Meet Mark Watney, our hero in this book.

Jikalau kamu tumbuh besar di tahun 90an kamu pasti inget dong pria serba bisa ini : macgyver

Man he can make anything out of nothing!

This Mark Watney is a more sophisticated, witty and modern version of MacGyver, plus kalo MacGyver mempraktekkan kecerdasannya di bumi dimana beliau bisa bebas menghirup oksigen, Mark Watney harus memutar otak secerdas mungkin di PLANET MARS aja dong.

Hahaha!

Mark Watney adalah salah satu astronot pesawat luar angkasa Ares 3 yang sedang menjalani misi dari National Aeronautics and Space Administration (NASA) di planet Mars. Mark Watney mempunyai keahlian sebagai Botanist dan Mechanical Engineer dalam misi ini.

Ketika badai debu disertai angin melanda Acidalia Planitia – tempat pesawat luar angkasa Ares 3 mendarat, semua kru Ares 3 bersegera menyelamatkan diri masuk ke pesawat luar angkasa Ares 3 dan segera pergi dari permukaan planet Mars.

Sialnya, Mark Watney menabrak antenna dan jatuh pingsan di tengah-tengah badai debu tersebut.
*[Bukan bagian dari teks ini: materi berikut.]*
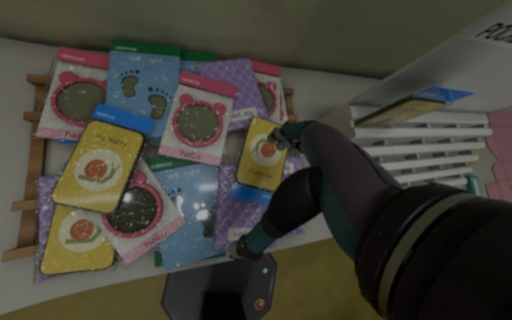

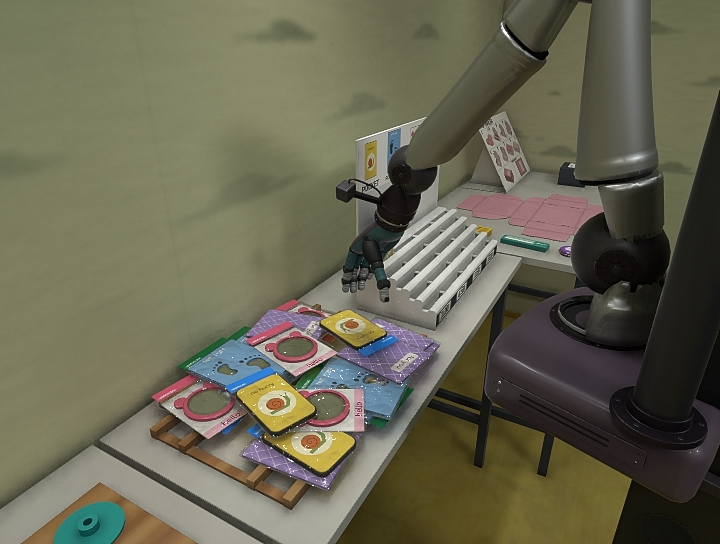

Kru lainnya yang telah berkumpul di Ares 3 berasumsi dan berhipotesis jikalau Mark (hampir pasti) sudah mati, dan mereka pun meninggalkan planet Mars.

Terbangun dan terbengkalai di planet Mars, geeky nerdy Mark Watney tidak memberikan kesempatan kepada dirinya sendiri untuk berlebay-lebay meratap karena ditinggalkan sendirian di planet Mars, dia segera begerak menuju The Hab (sepertinya ini adalah tempat atau stasiun semi permanen tempat para astronot beristirahat selama mereka berkeliaran di planet Mars) dan melakukan inventory mengenai barang krusial apa saja yang ia miliki dan memikirkan bagaimana caranya ia bisa bertahan sampai misi mars berikutnya.

Tepatnya, bagaimana ia harus bertahan dengan jatah makanan luar angkasa untuk 6 orang selama 50 hari, 300 galon air dan 12 buah kentang selama 4 tahun sampai misi ke Mars berikutnya (Ares 4) datang.

Sementara itu berhari2 kemudian di bumi, orang2 di NASA baru menyadari blunder yang meraka lakukan bahwa Mark Watney masih hidup, tertinggal dan wira wiri sendiri di planet Mars melalui rekaman citra satelit. Berita tersebut bocor ke media dan Mark pun segera menjadi pusat perhatian di seluruh dunia (ya iyalah).

NASA segera mereka-reka berbagai scenario penyelamatan yang mungkin dilakukan untuk menjemput Mark Watney.

“He’s stuck out there. He thinks he’s totally alone and that we all gave up on him. What kind of effect does that have on a man’s psychology?” He turned back to Venkat. “I wonder what he’s thinking right now.”

LOG ENTRY: SOL 61 How come Aquaman can control whales? They’re mammals! Makes no sense.”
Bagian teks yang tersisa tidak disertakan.